先日も書いたとおり,教育実践にもねらいがあり,そのねらいにしたがって評価をする。当たり前だ。ところが,話していると,自身が当初想定していたのとは,子どもが異なる形で学んでいること,そして教師としてはその状態を肯定的に評価できる,ということであった。
このケースは,当初ねらいとして想定していないから,本来であれば結果として記述するべきことではないかもしれない。ただ私は,当初のねらいに対する結果を述べ考察していることは踏まえたうえで,「意図せざる結果」としてこのようなことも書いてはどうかと勧めた。ねらい―評価というのは,実践のごくごく一部の狭いところを取り扱っているに過ぎない(特に研究論文として公表しようとしているものであれば,なおさらである)。本当に,教育実践として他の人が役立てることができるのであれば,それに伴う情報も提供したほうがよいと思う。また,実践を踏まえての自身の省察(子どもや教育観の変容について)もあったほうがよいと思う。
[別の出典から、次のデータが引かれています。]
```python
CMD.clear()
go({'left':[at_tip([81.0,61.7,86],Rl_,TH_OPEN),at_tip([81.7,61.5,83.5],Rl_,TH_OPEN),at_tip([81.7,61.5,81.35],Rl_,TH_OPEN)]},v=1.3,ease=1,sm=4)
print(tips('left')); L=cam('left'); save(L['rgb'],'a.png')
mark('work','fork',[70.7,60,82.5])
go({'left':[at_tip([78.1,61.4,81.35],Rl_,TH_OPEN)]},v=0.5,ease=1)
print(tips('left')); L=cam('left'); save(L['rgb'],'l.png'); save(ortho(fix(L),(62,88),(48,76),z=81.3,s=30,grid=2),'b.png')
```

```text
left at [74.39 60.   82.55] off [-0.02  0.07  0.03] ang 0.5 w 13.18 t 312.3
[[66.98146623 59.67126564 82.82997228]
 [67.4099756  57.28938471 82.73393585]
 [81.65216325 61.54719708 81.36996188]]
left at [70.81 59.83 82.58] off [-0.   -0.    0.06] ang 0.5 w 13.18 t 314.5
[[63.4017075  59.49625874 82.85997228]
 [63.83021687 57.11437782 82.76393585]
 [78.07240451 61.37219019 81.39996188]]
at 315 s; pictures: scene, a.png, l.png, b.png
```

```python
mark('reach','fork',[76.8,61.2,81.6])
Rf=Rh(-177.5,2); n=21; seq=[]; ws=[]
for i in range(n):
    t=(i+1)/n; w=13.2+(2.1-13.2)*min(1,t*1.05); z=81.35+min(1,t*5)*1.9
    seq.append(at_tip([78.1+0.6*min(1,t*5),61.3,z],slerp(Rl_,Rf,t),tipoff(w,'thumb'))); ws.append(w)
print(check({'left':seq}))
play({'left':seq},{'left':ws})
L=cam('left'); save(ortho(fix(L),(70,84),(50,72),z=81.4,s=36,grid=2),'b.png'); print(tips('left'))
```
これは主観的なものとなるが,それを実践者がどのようにとらえたか,留意点は何か,というのも論文の読み手からすればほしい情報である。
議論をとおして上のようなことを考えたが,例えば教育工学会など,私がそのようなことが記された論文の査読を依頼されることになれば,査読者としては評価しないと思う。それはやはり基準に合わないからだ。大学で他の人に読まれたとしても,やはり指摘を受けるだろう。
教育実践研究の論文(自身が実践者や共同設計者として行う教育実践を取り扱った論文とここでは定める)が難しいとはよく言われるが,まとめる段階での難しさとして,このような点もあるのではないかと思った。